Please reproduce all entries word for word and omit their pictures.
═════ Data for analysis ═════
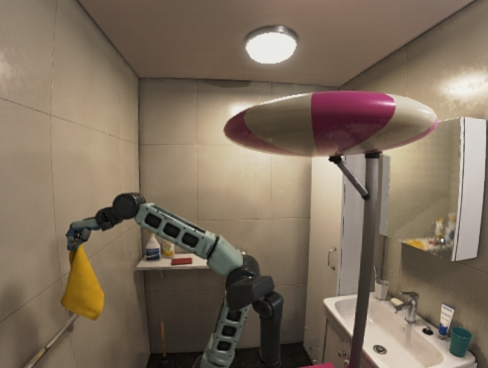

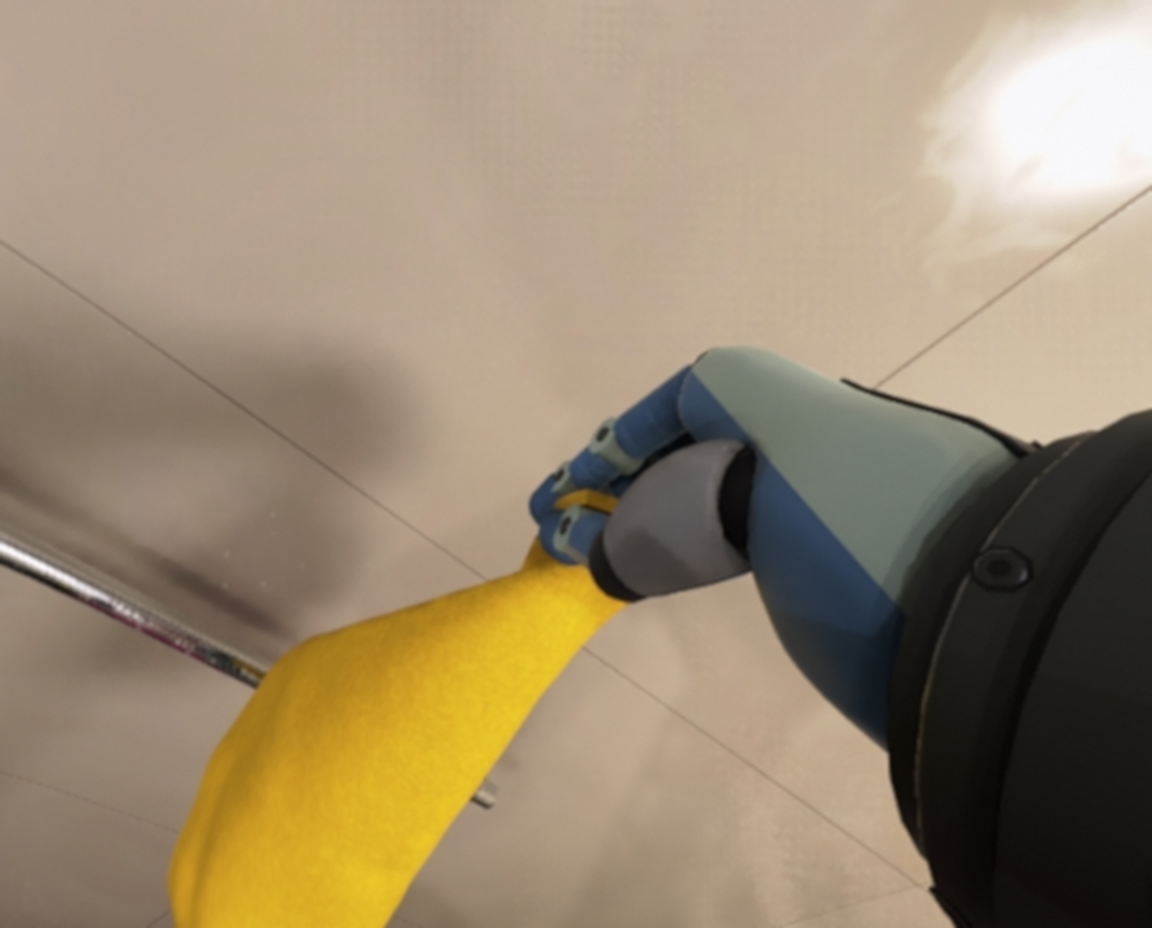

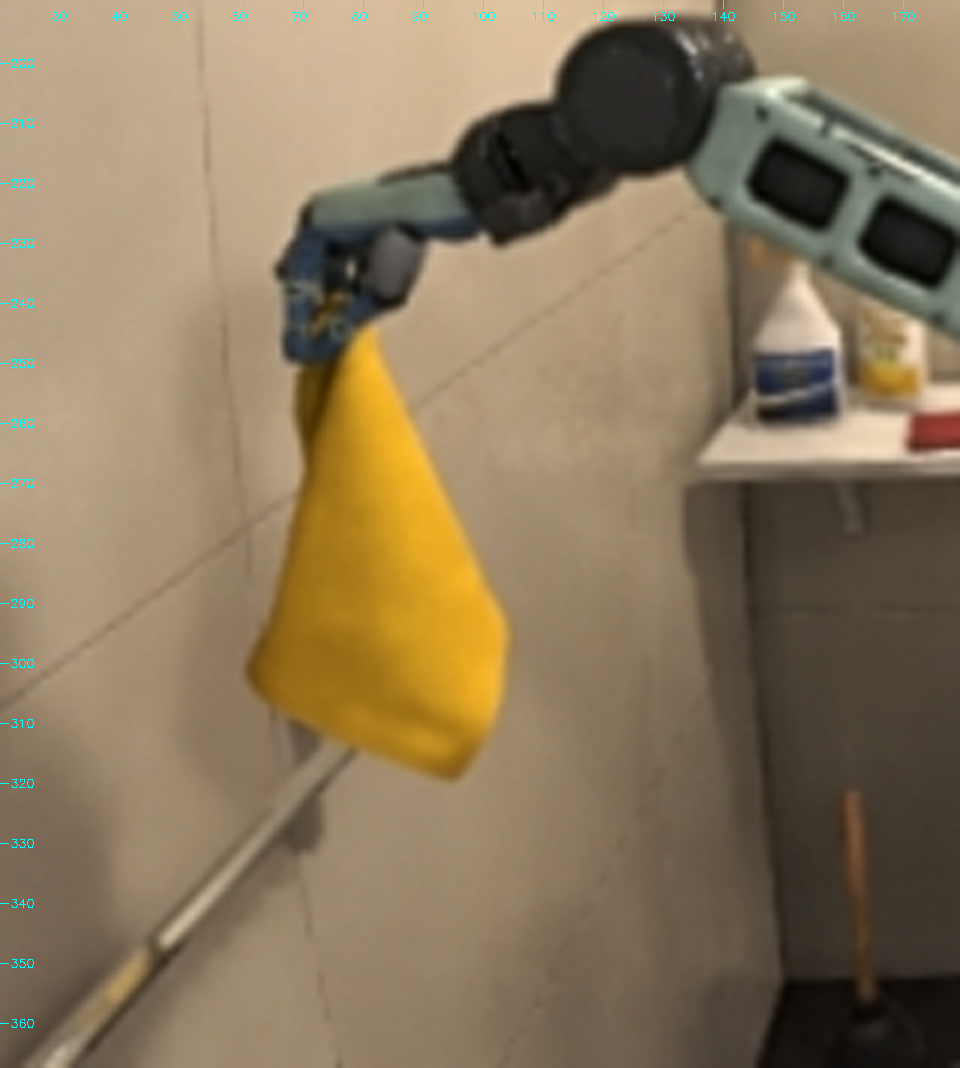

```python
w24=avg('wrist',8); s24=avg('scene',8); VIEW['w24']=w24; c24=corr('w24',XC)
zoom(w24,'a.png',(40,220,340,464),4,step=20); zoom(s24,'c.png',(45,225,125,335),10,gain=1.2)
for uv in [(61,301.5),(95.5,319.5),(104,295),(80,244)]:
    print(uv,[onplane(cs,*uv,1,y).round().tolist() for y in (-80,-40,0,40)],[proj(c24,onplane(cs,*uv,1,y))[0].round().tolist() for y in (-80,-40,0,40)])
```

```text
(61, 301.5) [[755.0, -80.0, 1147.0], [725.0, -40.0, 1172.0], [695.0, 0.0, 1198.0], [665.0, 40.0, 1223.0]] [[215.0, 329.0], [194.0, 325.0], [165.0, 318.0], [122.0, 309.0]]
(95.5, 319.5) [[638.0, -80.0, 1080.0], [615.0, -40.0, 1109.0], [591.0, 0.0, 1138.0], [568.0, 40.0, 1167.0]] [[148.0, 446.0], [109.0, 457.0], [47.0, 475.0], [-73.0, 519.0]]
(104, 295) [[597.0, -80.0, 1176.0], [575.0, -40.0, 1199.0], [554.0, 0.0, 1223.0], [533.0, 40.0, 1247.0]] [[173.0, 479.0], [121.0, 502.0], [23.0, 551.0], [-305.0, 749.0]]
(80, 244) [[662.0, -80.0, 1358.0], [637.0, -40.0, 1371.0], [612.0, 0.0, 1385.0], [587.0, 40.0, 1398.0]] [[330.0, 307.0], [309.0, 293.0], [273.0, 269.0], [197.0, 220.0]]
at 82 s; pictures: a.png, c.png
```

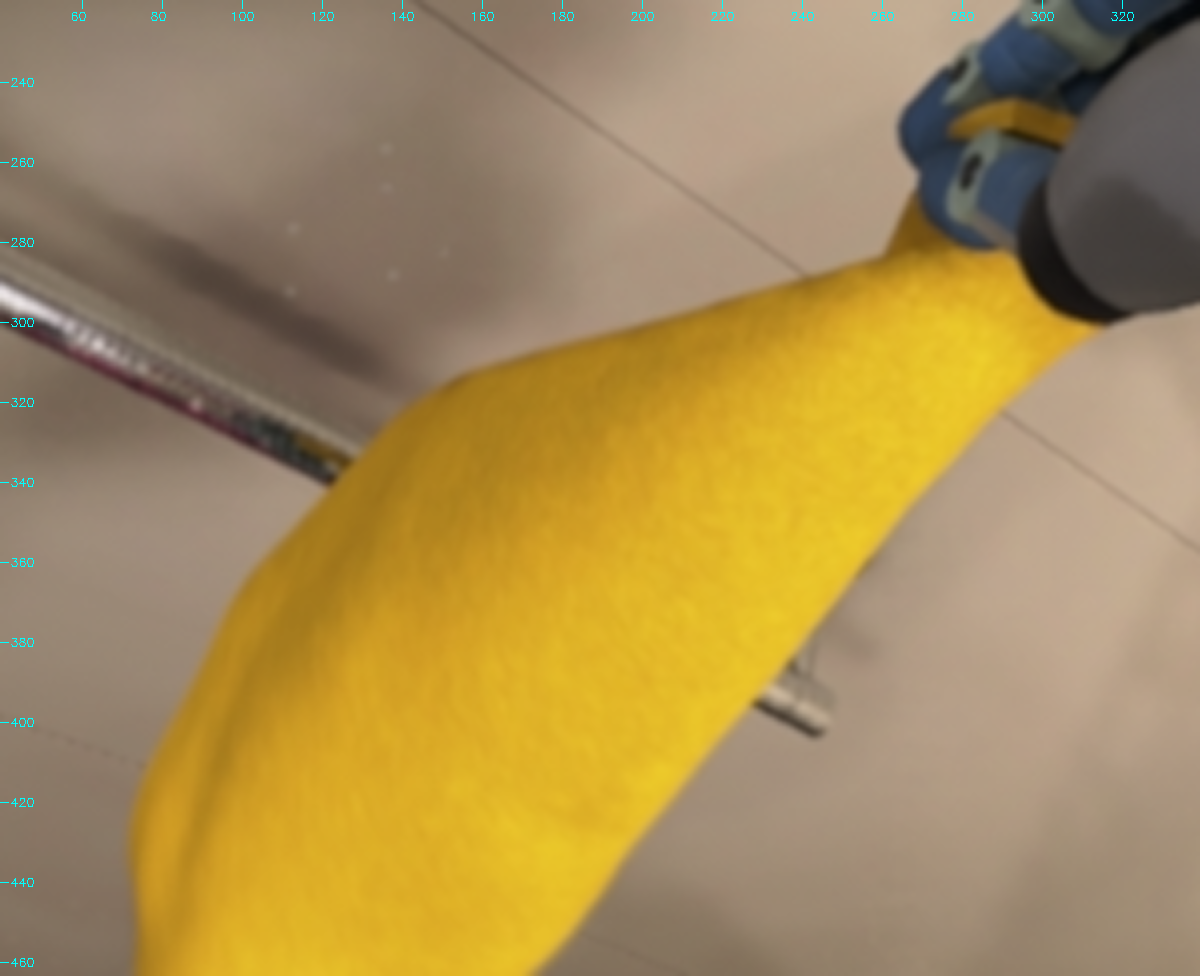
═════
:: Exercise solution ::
```python
w24=avg('wrist',8); s24=avg('scene',8); VIEW['w24']=w24; c24=corr('w24',XC)
zoom(w24,'a.png',(40,220,340,464),4,step=20); zoom(s24,'c.png',(45,225,125,335),10,gain=1.2)
for uv in [(61,301.5),(95.5,319.5),(104,295),(80,244)]:
    print(uv,[onplane(cs,*uv,1,y).round().tolist() for y in (-80,-40,0,40)],[proj(c24,onplane(cs,*uv,1,y))[0].round().tolist() for y in (-80,-40,0,40)])
```

```text
(61, 301.5) [[755.0, -80.0, 1147.0], [725.0, -40.0, 1172.0], [695.0, 0.0, 1198.0], [665.0, 40.0, 1223.0]] [[215.0, 329.0], [194.0, 325.0], [165.0, 318.0], [122.0, 309.0]]
(95.5, 319.5) [[638.0, -80.0, 1080.0], [615.0, -40.0, 1109.0], [591.0, 0.0, 1138.0], [568.0, 40.0, 1167.0]] [[148.0, 446.0], [109.0, 457.0], [47.0, 475.0], [-73.0, 519.0]]
(104, 295) [[597.0, -80.0, 1176.0], [575.0, -40.0, 1199.0], [554.0, 0.0, 1223.0], [533.0, 40.0, 1247.0]] [[173.0, 479.0], [121.0, 502.0], [23.0, 551.0], [-305.0, 749.0]]
(80, 244) [[662.0, -80.0, 1358.0], [637.0, -40.0, 1371.0], [612.0, 0.0, 1385.0], [587.0, 40.0, 1398.0]] [[330.0, 307.0], [309.0, 293.0], [273.0, 269.0], [197.0, 220.0]]
at 82 s; pictures: a.png, c.png
```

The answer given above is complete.